El pasado 21 de febrero, el “Cura y el barbero”, mi columna semanal del Diari de Tarragona, cumplió 3 años. Luchando tenazmente contra la tiranía de los 3500 caracteres, que tanto encorseta las necesarias creatividad y voluntad de estilo del colaborador, sigo creyendo que la prensa debe ser el altavoz de la cultura.

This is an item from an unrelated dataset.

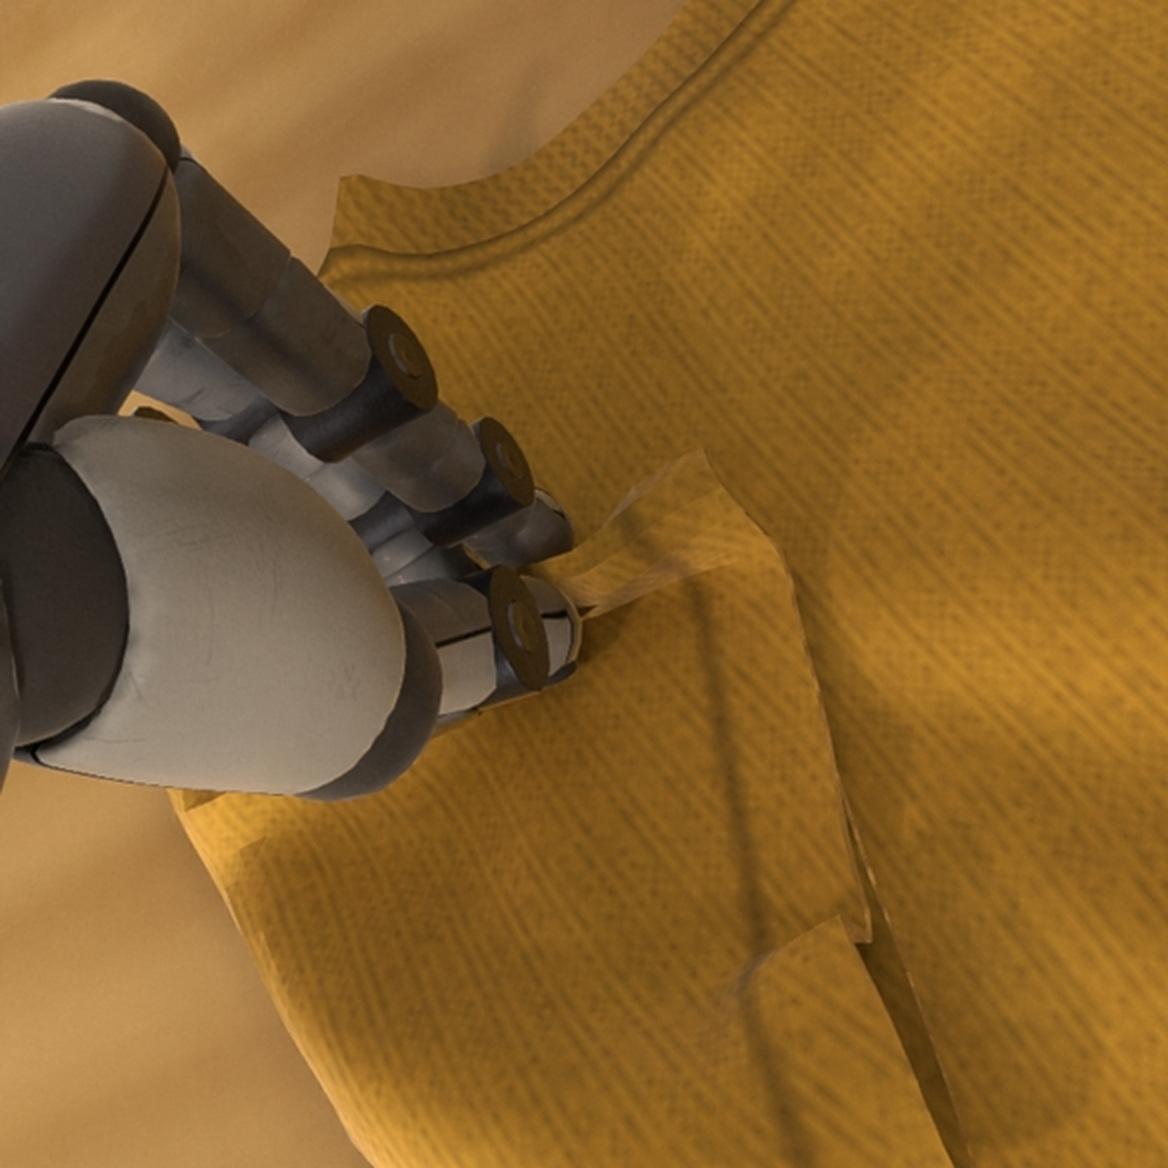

Y, aunque uno se siente un poco solo en esto, resulta que un día M.Victòria Bertran te dice que te lee siempre y que hoy te has superado; Xavier Fernández bromea sobre las misas del cura y los trasquilones del barbero; Núria Pérez y Mar Cirera responden solícitas y amables a tus alarmas de erratas; Antoni Coll te felicita por aquel artículo de Galdós. También los hay que un día se despiden, como Isaac Albesa, y su nombre, que el “Gmail” te completaba en la barra de destinatarios como una costumbre que parecía inamovible, te recuerda lo mudable que es la vida. Y luego están los lectores, cuya fidelidad acicatea el ánimo. Y, al fin, resulta que el triste y solitario colaborador recibe su acuse de recibo. Muchas gracias a todos.
Mi primer artículo en el Diari de Tarragona, el 21 de febrero de 2010, dedicado a Tranvía a la Malvarrosa, de Manuel Vicent. Entonces disponía sólo de unos 500 caracteres. Hoy disfruto de algo más de 3500 (una media plana). Y nuestro blog. Siempre nuestro blog.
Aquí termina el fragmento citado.